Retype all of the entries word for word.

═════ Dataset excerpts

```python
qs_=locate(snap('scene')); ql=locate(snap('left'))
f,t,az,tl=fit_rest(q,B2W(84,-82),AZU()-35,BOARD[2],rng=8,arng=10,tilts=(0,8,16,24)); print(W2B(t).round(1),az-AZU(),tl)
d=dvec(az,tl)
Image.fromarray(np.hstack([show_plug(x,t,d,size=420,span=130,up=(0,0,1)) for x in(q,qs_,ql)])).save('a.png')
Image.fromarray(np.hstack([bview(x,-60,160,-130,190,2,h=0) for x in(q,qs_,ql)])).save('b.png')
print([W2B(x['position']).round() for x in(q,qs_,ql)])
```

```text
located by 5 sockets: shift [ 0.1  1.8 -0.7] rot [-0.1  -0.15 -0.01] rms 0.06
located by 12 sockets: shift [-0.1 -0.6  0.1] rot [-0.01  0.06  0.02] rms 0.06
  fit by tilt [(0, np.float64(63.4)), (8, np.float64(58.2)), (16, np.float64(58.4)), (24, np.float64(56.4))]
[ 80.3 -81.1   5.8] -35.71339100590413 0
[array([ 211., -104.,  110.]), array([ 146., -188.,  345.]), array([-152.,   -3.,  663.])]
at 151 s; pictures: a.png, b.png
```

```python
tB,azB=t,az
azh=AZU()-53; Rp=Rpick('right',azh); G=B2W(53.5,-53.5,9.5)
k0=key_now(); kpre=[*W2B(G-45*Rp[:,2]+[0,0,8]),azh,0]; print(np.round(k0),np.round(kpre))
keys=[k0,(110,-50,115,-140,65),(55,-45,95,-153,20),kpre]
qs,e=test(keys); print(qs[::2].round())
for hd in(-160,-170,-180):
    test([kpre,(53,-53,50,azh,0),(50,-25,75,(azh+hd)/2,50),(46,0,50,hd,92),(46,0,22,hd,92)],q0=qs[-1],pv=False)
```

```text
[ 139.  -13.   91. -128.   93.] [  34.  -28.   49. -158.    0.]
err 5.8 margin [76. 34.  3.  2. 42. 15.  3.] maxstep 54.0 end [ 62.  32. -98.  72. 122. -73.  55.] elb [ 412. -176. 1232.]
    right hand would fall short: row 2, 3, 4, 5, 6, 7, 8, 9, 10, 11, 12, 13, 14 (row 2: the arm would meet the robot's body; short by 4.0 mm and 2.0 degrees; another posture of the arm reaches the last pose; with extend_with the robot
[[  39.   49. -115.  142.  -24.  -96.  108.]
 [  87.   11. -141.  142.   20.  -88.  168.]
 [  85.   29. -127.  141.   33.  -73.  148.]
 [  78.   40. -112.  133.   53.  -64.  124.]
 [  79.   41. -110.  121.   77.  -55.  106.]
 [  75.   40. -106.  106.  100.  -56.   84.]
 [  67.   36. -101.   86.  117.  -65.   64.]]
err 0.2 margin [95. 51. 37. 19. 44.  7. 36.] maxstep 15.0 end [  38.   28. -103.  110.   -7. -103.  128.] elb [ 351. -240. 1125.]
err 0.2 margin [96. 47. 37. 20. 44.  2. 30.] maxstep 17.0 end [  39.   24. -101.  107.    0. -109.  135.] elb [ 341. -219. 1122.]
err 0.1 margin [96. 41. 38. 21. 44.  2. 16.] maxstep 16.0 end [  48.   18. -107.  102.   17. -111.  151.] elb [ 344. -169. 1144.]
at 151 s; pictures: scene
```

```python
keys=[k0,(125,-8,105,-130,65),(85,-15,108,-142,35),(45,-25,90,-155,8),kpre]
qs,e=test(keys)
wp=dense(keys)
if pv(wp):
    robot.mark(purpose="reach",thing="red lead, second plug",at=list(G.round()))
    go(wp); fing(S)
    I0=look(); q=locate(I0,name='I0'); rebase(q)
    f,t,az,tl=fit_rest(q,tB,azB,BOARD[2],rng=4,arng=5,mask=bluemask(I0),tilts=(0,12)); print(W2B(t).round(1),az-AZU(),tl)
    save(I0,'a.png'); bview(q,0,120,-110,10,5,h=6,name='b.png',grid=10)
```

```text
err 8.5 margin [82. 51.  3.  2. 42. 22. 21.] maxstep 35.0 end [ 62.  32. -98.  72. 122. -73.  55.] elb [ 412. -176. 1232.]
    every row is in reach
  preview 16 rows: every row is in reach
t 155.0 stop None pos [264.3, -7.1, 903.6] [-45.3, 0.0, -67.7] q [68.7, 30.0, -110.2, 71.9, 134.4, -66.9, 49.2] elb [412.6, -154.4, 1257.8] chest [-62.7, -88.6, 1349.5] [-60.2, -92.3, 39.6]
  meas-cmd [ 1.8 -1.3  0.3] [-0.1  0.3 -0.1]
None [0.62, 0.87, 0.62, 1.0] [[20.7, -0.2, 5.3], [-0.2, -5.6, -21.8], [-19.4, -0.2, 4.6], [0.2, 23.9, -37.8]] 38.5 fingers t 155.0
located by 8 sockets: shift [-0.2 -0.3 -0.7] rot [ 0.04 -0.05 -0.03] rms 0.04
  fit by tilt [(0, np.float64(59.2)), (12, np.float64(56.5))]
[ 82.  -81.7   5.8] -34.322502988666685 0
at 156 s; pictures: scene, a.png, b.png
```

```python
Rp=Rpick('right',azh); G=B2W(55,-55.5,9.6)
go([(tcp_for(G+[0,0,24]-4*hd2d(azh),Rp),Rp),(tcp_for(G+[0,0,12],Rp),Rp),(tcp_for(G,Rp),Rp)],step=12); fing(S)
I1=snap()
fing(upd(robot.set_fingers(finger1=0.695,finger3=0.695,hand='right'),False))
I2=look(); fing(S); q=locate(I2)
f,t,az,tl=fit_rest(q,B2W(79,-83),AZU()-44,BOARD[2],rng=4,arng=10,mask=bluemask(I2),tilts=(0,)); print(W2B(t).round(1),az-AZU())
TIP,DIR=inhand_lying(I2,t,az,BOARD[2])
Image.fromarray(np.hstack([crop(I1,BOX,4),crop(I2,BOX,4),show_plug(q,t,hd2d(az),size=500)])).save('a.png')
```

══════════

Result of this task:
```python
qs_=locate(snap('scene')); ql=locate(snap('left'))
f,t,az,tl=fit_rest(q,B2W(84,-82),AZU()-35,BOARD[2],rng=8,arng=10,tilts=(0,8,16,24)); print(W2B(t).round(1),az-AZU(),tl)
d=dvec(az,tl)
Image.fromarray(np.hstack([show_plug(x,t,d,size=420,span=130,up=(0,0,1)) for x in(q,qs_,ql)])).save('a.png')
Image.fromarray(np.hstack([bview(x,-60,160,-130,190,2,h=0) for x in(q,qs_,ql)])).save('b.png')
print([W2B(x['position']).round() for x in(q,qs_,ql)])
```

```text
located by 5 sockets: shift [ 0.1  1.8 -0.7] rot [-0.1  -0.15 -0.01] rms 0.06
located by 12 sockets: shift [-0.1 -0.6  0.1] rot [-0.01  0.06  0.02] rms 0.06
  fit by tilt [(0, np.float64(63.4)), (8, np.float64(58.2)), (16, np.float64(58.4)), (24, np.float64(56.4))]
[ 80.3 -81.1   5.8] -35.71339100590413 0
[array([ 211., -104.,  110.]), array([ 146., -188.,  345.]), array([-152.,   -3.,  663.])]
at 151 s; pictures: a.png, b.png
```

```python
tB,azB=t,az
azh=AZU()-53; Rp=Rpick('right',azh); G=B2W(53.5,-53.5,9.5)
k0=key_now(); kpre=[*W2B(G-45*Rp[:,2]+[0,0,8]),azh,0]; print(np.round(k0),np.round(kpre))
keys=[k0,(110,-50,115,-140,65),(55,-45,95,-153,20),kpre]
qs,e=test(keys); print(qs[::2].round())
for hd in(-160,-170,-180):
    test([kpre,(53,-53,50,azh,0),(50,-25,75,(azh+hd)/2,50),(46,0,50,hd,92),(46,0,22,hd,92)],q0=qs[-1],pv=False)
```

```text
[ 139.  -13.   91. -128.   93.] [  34.  -28.   49. -158.    0.]
err 5.8 margin [76. 34.  3.  2. 42. 15.  3.] maxstep 54.0 end [ 62.  32. -98.  72. 122. -73.  55.] elb [ 412. -176. 1232.]
    right hand would fall short: row 2, 3, 4, 5, 6, 7, 8, 9, 10, 11, 12, 13, 14 (row 2: the arm would meet the robot's body; short by 4.0 mm and 2.0 degrees; another posture of the arm reaches the last pose; with extend_with the robot
[[  39.   49. -115.  142.  -24.  -96.  108.]
 [  87.   11. -141.  142.   20.  -88.  168.]
 [  85.   29. -127.  141.   33.  -73.  148.]
 [  78.   40. -112.  133.   53.  -64.  124.]
 [  79.   41. -110.  121.   77.  -55.  106.]
 [  75.   40. -106.  106.  100.  -56.   84.]
 [  67.   36. -101.   86.  117.  -65.   64.]]
err 0.2 margin [95. 51. 37. 19. 44.  7. 36.] maxstep 15.0 end [  38.   28. -103.  110.   -7. -103.  128.] elb [ 351. -240. 1125.]
err 0.2 margin [96. 47. 37. 20. 44.  2. 30.] maxstep 17.0 end [  39.   24. -101.  107.    0. -109.  135.] elb [ 341. -219. 1122.]
err 0.1 margin [96. 41. 38. 21. 44.  2. 16.] maxstep 16.0 end [  48.   18. -107.  102.   17. -111.  151.] elb [ 344. -169. 1144.]
at 151 s; pictures: scene
```

```python
keys=[k0,(125,-8,105,-130,65),(85,-15,108,-142,35),(45,-25,90,-155,8),kpre]
qs,e=test(keys)
wp=dense(keys)
if pv(wp):
    robot.mark(purpose="reach",thing="red lead, second plug",at=list(G.round()))
    go(wp); fing(S)
    I0=look(); q=locate(I0,name='I0'); rebase(q)
    f,t,az,tl=fit_rest(q,tB,azB,BOARD[2],rng=4,arng=5,mask=bluemask(I0),tilts=(0,12)); print(W2B(t).round(1),az-AZU(),tl)
    save(I0,'a.png'); bview(q,0,120,-110,10,5,h=6,name='b.png',grid=10)
```

```text
err 8.5 margin [82. 51.  3.  2. 42. 22. 21.] maxstep 35.0 end [ 62.  32. -98.  72. 122. -73.  55.] elb [ 412. -176. 1232.]
    every row is in reach
  preview 16 rows: every row is in reach
t 155.0 stop None pos [264.3, -7.1, 903.6] [-45.3, 0.0, -67.7] q [68.7, 30.0, -110.2, 71.9, 134.4, -66.9, 49.2] elb [412.6, -154.4, 1257.8] chest [-62.7, -88.6, 1349.5] [-60.2, -92.3, 39.6]
  meas-cmd [ 1.8 -1.3  0.3] [-0.1  0.3 -0.1]
None [0.62, 0.87, 0.62, 1.0] [[20.7, -0.2, 5.3], [-0.2, -5.6, -21.8], [-19.4, -0.2, 4.6], [0.2, 23.9, -37.8]] 38.5 fingers t 155.0
located by 8 sockets: shift [-0.2 -0.3 -0.7] rot [ 0.04 -0.05 -0.03] rms 0.04
  fit by tilt [(0, np.float64(59.2)), (12, np.float64(56.5))]
[ 82.  -81.7   5.8] -34.322502988666685 0
at 156 s; pictures: scene, a.png, b.png
```

```python
Rp=Rpick('right',azh); G=B2W(55,-55.5,9.6)
go([(tcp_for(G+[0,0,24]-4*hd2d(azh),Rp),Rp),(tcp_for(G+[0,0,12],Rp),Rp),(tcp_for(G,Rp),Rp)],step=12); fing(S)
I1=snap()
fing(upd(robot.set_fingers(finger1=0.695,finger3=0.695,hand='right'),False))
I2=look(); fing(S); q=locate(I2)
f,t,az,tl=fit_rest(q,B2W(79,-83),AZU()-44,BOARD[2],rng=4,arng=10,mask=bluemask(I2),tilts=(0,)); print(W2B(t).round(1),az-AZU())
TIP,DIR=inhand_lying(I2,t,az,BOARD[2])
Image.fromarray(np.hstack([crop(I1,BOX,4),crop(I2,BOX,4),show_plug(q,t,hd2d(az),size=500)])).save('a.png')
```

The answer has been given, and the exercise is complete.